Before we move on, let’s stop to discuss what we mean when we say that backward time travel is impossible. This doesn’t necessarily require that the technology is never invented; it could be that it’s just never implemented. After all, in order for us to do something, we need the both the opportunity and desire to do it. Perhaps backward time travel never happens because we decide that it shouldn’t.
Anyway, what if our history is flexible and allows us to go back and change things? Well, aside from the previously mentioned grandfather paradox (and others), there’s also no record in our history of anyone back in time and messing around. This could be due to the skill and secrecy of the travelers, but it’s difficult to imagine that no one in all of time was accidentally discovered or decided to reveal their secret. Of course, if a hidden organization tightly controlled the technology, then it might be safe. However, this would require that the secret would never be revealed throughout all of history. It would also mean that no one else ever invents time travel, otherwise they would both be editing each other’s pasts, producing competing time travelers. Basically, backward time travel can’t happen with a flexible history because it produces paradoxes, and it won’t happen because anyone who invents it will be assassinated by an opposing group. This is because backward time travel is power – the power to make the world the way you want it to be – and it’s pretty likely that no one would be comfortable with anyone else holding such power.
And so we come to alternate history theory (also known as parallel universe theory). This concept seems plausible. After all, it allows us to change history, it doesn’t produce any paradoxes and it also seems to be supported by science. However, a problem occurs when we imagine the ramifications of an infinite number of alternate realities combined with backward time travel. If there are an infinite number of universes, then all possibilities have occurred an infinite number of times. So if backward time travel is possible, then there are an infinite number of realities in which it exists. That means there’s a universe where a person from the future decided to visit you right now. But no one is visiting you from the future, so this can’t be the case.

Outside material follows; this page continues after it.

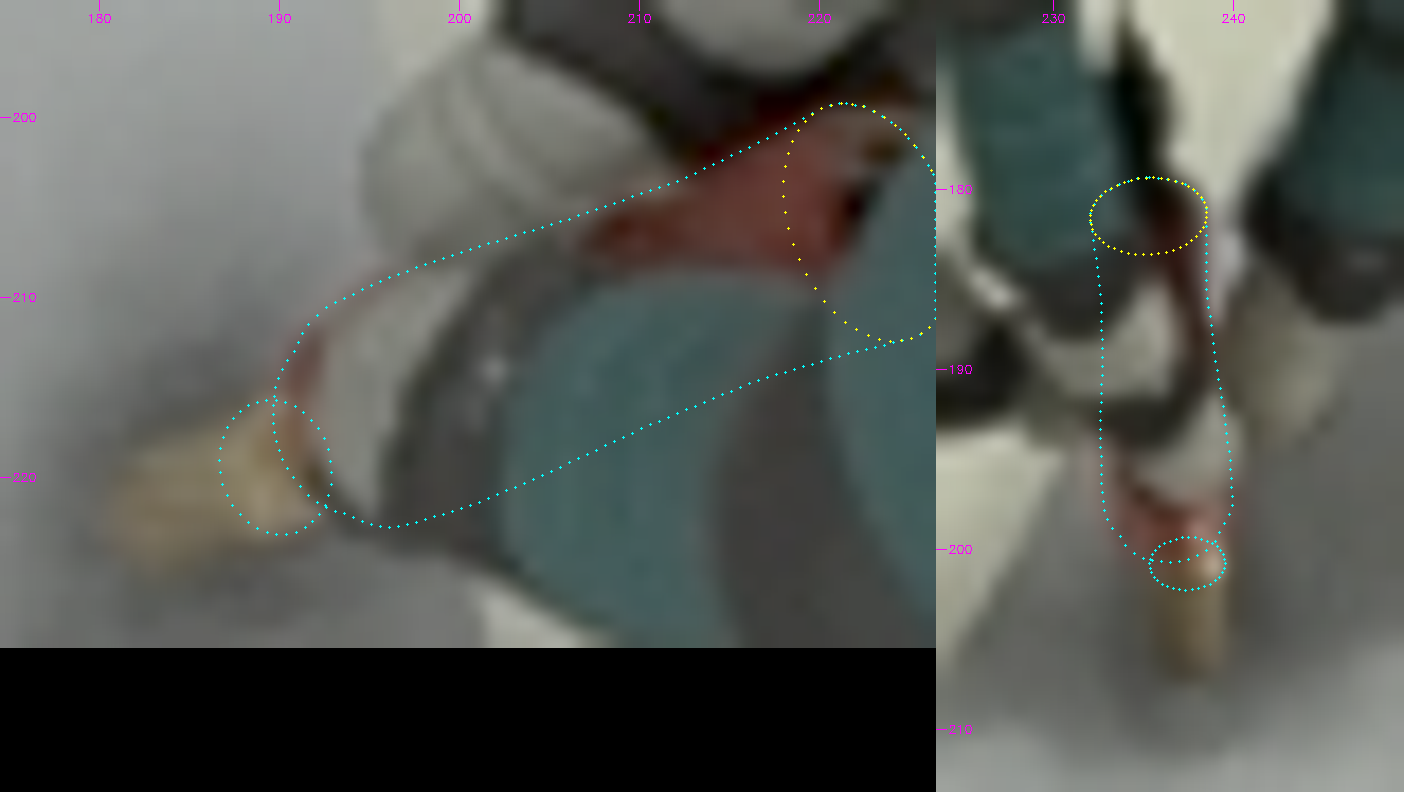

Some would argue that the number of universes only increases (via branching) when a backward time traveler changes something, but this implies that there’s a specific number of universes, which violates the zero, one or infinity rule. It also would mean that there’s only one original universe, which means that there’s only one chance for time travel to be invented and implemented. In addition, if traveling back in time produces a new and separate future, then there really isn’t any reason to go back in time. Think about it. If you go back time to assassinate Hitler and succeed, you didn’t really kill him, you only created a new universe in which he’s dead. In this way, backward time travel is actually completely useless since we’re unable to affect anything in the present, only create a new present where things are different. It’s like trying to save your dog from cancer by getting a new dog.
And just in case you still think time travel might happen, there’s a secret society whose members have sworn an oath, passed down through generations, that should backward time travel be invented, they will go back and stop it before it starts.